Think of the most successful executives you know or have read about. They possess “executive presence,” a term hard to pin down with a concise definition, yet something you recognize when you see it. Some point to charisma, confidence, or credibility. Others suggest that it even goes so far as your appearance. Is executive presence teachable? And are women more able to access the characteristics required for this important, yet nebulous, indicator of success? First, let’s attempt to put some parameters around what executive presence is.

The Harvard Business Review says:

“The age-old question is whether executive presence can be developed? The answer is yes — if you have a baseline of self-confidence and a willingness to deal with the unpredictable situations that go with the territory at the executive level.”

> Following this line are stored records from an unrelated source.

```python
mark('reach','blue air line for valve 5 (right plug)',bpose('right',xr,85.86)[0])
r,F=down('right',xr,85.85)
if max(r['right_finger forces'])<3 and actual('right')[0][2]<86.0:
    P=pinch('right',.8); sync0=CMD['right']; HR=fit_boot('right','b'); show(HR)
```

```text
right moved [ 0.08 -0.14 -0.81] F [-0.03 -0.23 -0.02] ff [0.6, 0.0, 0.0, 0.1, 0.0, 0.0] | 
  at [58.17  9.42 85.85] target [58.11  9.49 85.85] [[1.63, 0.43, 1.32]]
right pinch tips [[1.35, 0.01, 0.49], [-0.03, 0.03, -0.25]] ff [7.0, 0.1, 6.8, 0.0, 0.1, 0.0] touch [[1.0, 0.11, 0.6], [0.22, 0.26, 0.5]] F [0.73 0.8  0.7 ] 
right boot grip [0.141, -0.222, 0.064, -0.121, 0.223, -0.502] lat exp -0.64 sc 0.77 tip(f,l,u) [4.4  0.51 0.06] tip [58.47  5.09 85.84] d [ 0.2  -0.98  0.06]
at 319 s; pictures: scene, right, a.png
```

Sylvia Ann Hewlett’s definition might be the most concise. In her book, Executive Presence, she condenses the concept to three main characteristics:

  • Gravitas
  • Communication
  • Appearance

The demeanor you project to the world is gravitas, according to Hewlett, and encompasses emotional intelligence. Of all of the qualities listed above, gravitas is the hardest to learn. It is a mixture of confidence, charisma, and trustworthiness. Hewlett believes women can excel in this area in today’s business environment that includes diversity in culture and ethnicity. Why? Because women are more apt to be empathetic than men, according to this interview with Maria Shriver:

“Men can really have a tin ear on this front, which increasingly is thought to be a really bad idea. The ability to put oneself in someone else’s shoes, someone who is quite different, is a much more readily accessible strength for women than men.”

Communication and appearance are much easier to quantify, and therefore, improve. Communication skills are most obvious when presenting. Engaging your audience and being able to get your points across without relying on a Powerpoint presentation or script is key, according to Hewlett’s book. Being able to engage in small talk, engage people, and make them feel special and comfortable go a long way towards the perception of capability. While the importance of appearance may not exactly be welcome news, it is the reality. But beyond well-made suits and attractive hairstyles, good posture, eye contact, and voice tone and volume are also important.

When asked to rank traits important in leaders, communications/influence and personal and professional demeanor ranked two and three, respectively, according to a survey by Gartner. The unfortunate part is that executive presence is not based on job performance. You can be great at what you do, deliver results, and win business, but if you do not possess executive presence, your career may stall. Executive presence can mean the difference between advancing in your career and remaining stagnant.